0.4*9.8*3.3*(1-cos36.2) = 0.5*0.4*v^2

v = 3.53 m/s

++++++++++++++++

(b)

initial potential energy Ui = m*g*L*(1-cos36.2)

initial kinetic energy ki = 0

total initial energy Ei = ui + ki

final potential energy Uf = m*g*l*(1-cos30)

final kinetic energy kf = 0.5*m*v^2

total final energy Ef = uf + kf

from energy conservation

Ei = Ef

m*g*l*(1-cos36.2) = m*g*l*(1-cos30) + 0.5*m*v^2

0.4*9.8*3.3*(1-cos36.2) = (0.4*9.8*3.3*(1-cos30)) + (0.5*0.4*v^2)

v = 1.95 m/s

++++++++

(c)

initial potential energy Ui = m*g*L*(1-cos36.2)
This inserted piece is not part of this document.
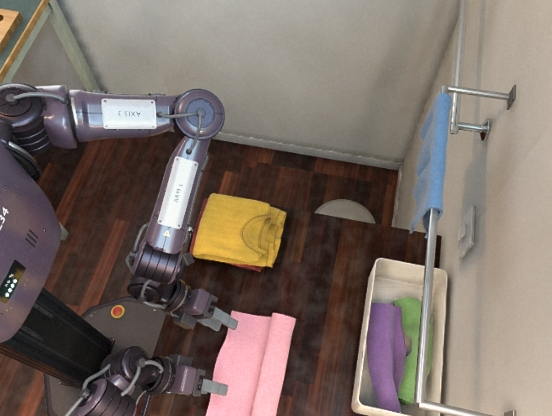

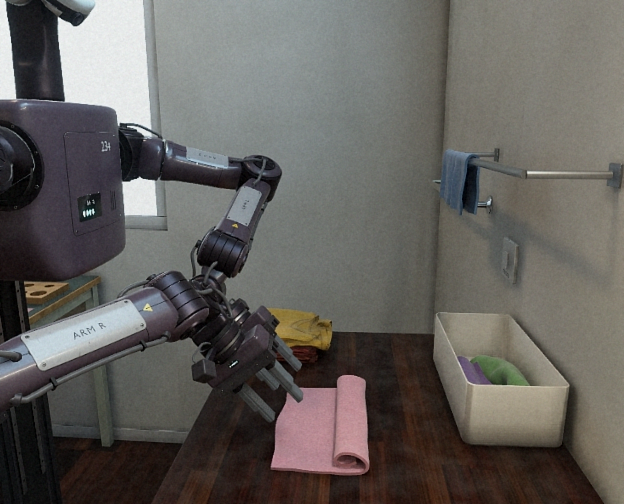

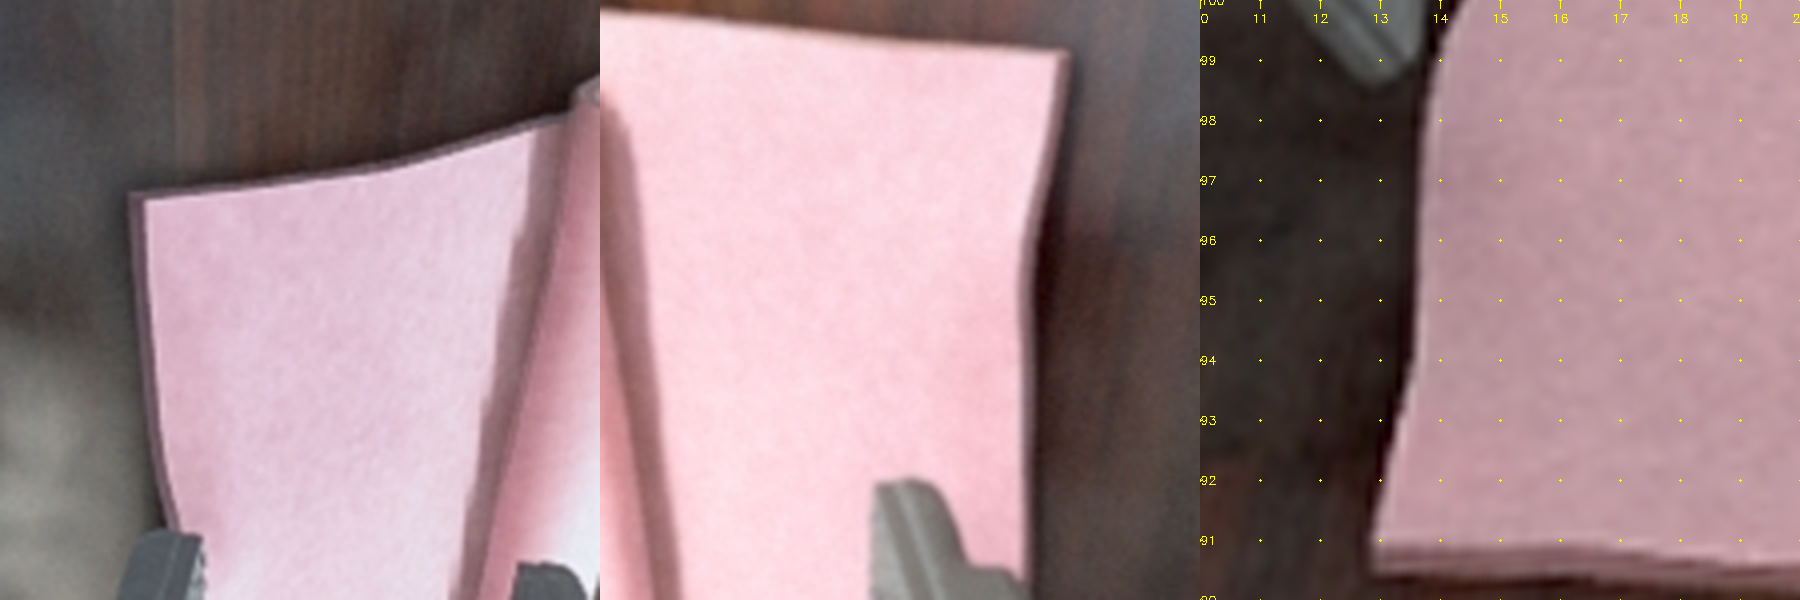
initial kinetic energy ki = 0.5*m*u^2

total initial energy Ei = ui + ki

final potential energy Uf = m*g*l*(1-cos30)

final kinetic energy kf = 0

total final energy Ef = uf + kf

from energy conservation

Ei = Ef

m*g*l*(1-cos36.2) + (0.5*m*u^2) = m*g*l*(1-cos52.1)
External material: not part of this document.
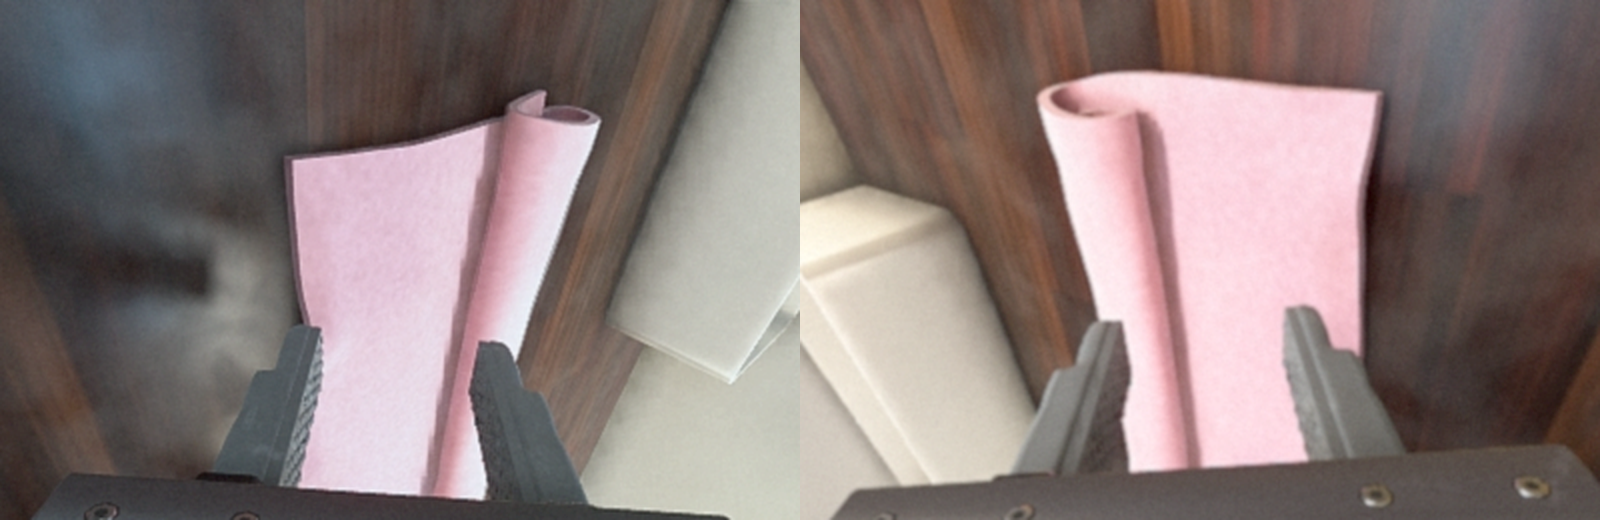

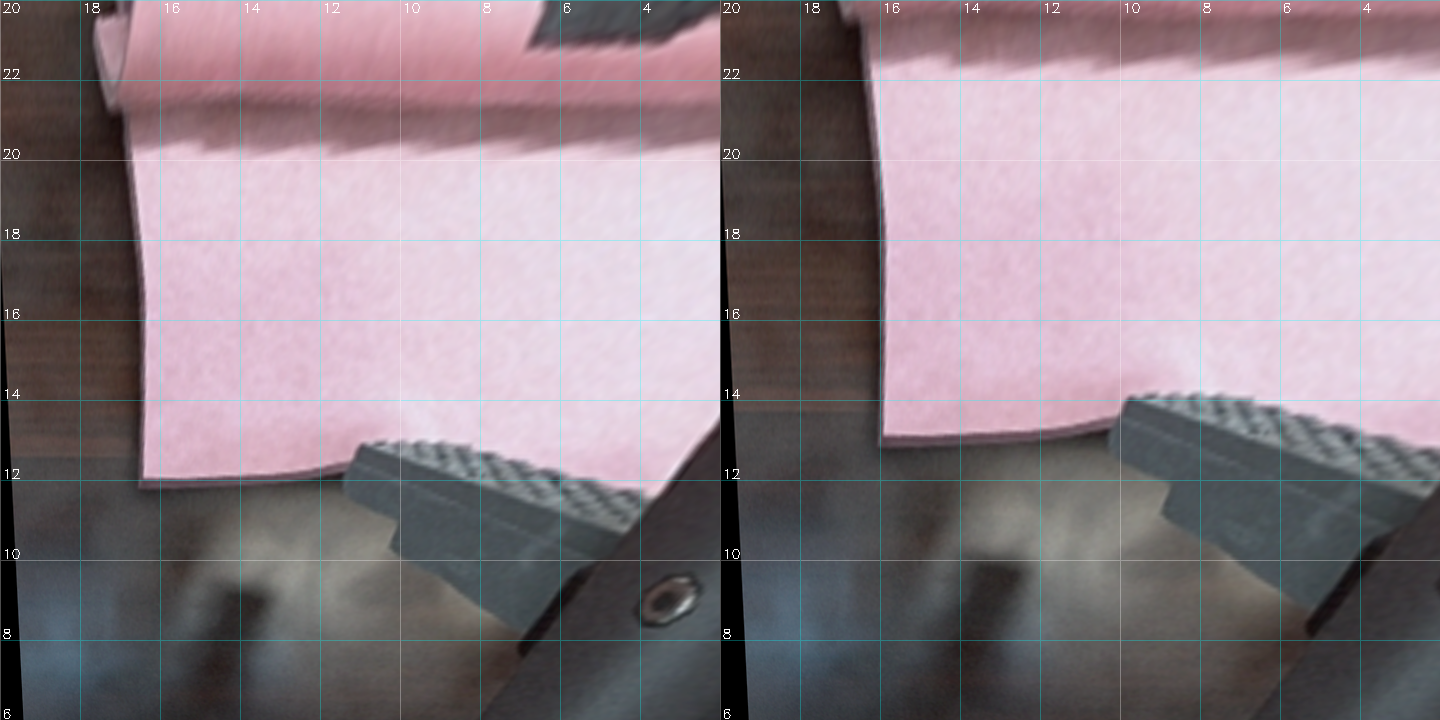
0.4*9.8*3.3*(1-cos36.2) + (0.5*0.4*u^2) = (0.4*9.8*3.3*(1-cos52.1))

u = 3.53 m/s

____________________

(d)

initial potential energy Ui = m*g*L*(1-cos36.2)

initial kinetic energy ki = 0.5*m*u^2

total initial energy Ei = ui + ki

final potential energy Uf = m*g*l*(1-cos30)

final kinetic energy kf = 0

total final energy Ef = uf + kf

from energy conservation

Ei = Ef

m*g*l*(1-cos36.2) + (0.5*m*u^2) = m*g*l*(1-costheta)

0.4*9.8*3.3*(1-cos36.2) + (0.5*0.4*4.3^2) = (0.4*9.8*3.3*(1-costheta))

theta = 58.6 degrees

+++++++++++++++++++

(e)

initial potential energy Ui = m*g*L*(1-cos36.2)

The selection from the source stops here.